In August 2017, the Idaho Department of Correction (IDOC) agreed to provide kosher meals in state prisons to partially settle a lawsuit brought by four Jewish prisoners represented by the ACLU of Idaho.

While the IDOC’s internal “Handbook for Religious Beliefs and Practices” states that prisoners will receive a kosher diet upon request, prison officials maintained it did not require any religious-specific diet. To address growing concerns over that policy, in 2016 the IDOC implemented a new “common fare” diet that included vegan foods plus dairy or kosher meal items, without mixing the two.

“What it seems to do is it seems to satisfy requirements for a halal diet, without actually meeting the requirements for a kosher diet,” said Richard Eppink, legal director for the ACLU of Idaho. The result, he added, is that the IDOC had a diet for every religion except Judaism.

That changed with the August 11, 2017 partial settlement agreement, which resulted in Idaho – like Florida, Indiana and Texas – being forced through litigation to comply with prisoners’ right to receive kosher meals in accordance with their religious beliefs.

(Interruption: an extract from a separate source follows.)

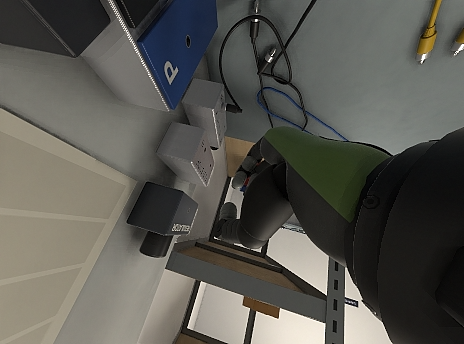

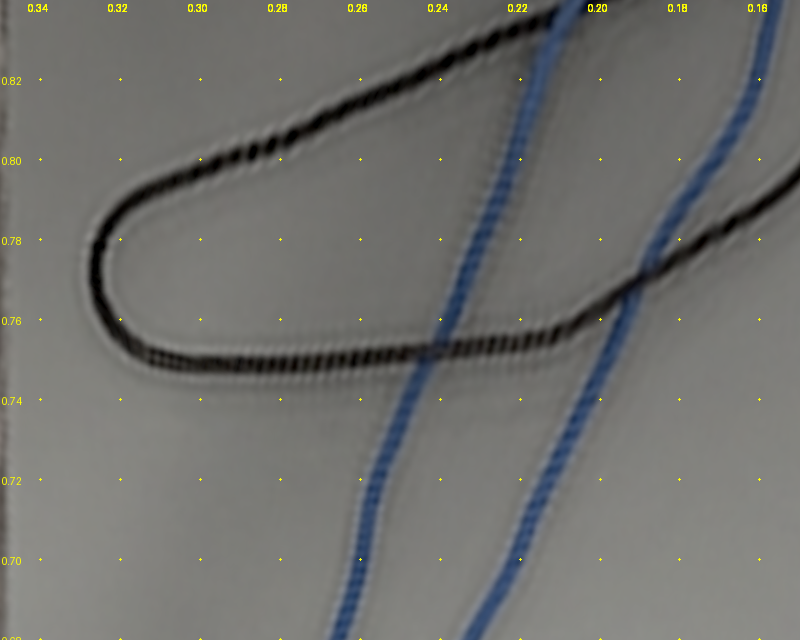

The agreement required the IDOC to implement a “No-Touch diet system” by November 1, 2017 for all prisoners who requested kosher meals. Under that system, a majority of the meals will be “pre-packaged or double-sealed frozen meals that are kosher certified.” Except for restrictive housing units (RHUs), “all meals will be served unprepared and may be heated in a microwave by the prisoner receiving them.” In RHUs, “a staff member will heat frozen meals and ensure that the double seal remains unbroken. If the double seal is broken during heating, the prisoner will receive a new meal where the seal is unbroken.”

Further, “Friday dinner through Saturday dinner will consist of lunch meals that can be eaten cold so that inmates may observe the rules of no heating on the Sabbath, if they choose.”

The settlement also provides for meal variety. The 28-day menu must “include at least 19 different main entrees offered over breakfast, lunch, and dinner.” The menu will be altered for Passover to ensure it is “certified kosher for Passover.”

The agreement includes monitoring by the ACLU for six months and specifies the federal district court will retain jurisdiction to enforce the settlement. On October 4, 2017, the parties agreed to an offer of judgment made under Fed.R.Civ.P. 68 in the amount of $93,000, inclusive of attorneys’ fees and costs, to resolve the lawsuit.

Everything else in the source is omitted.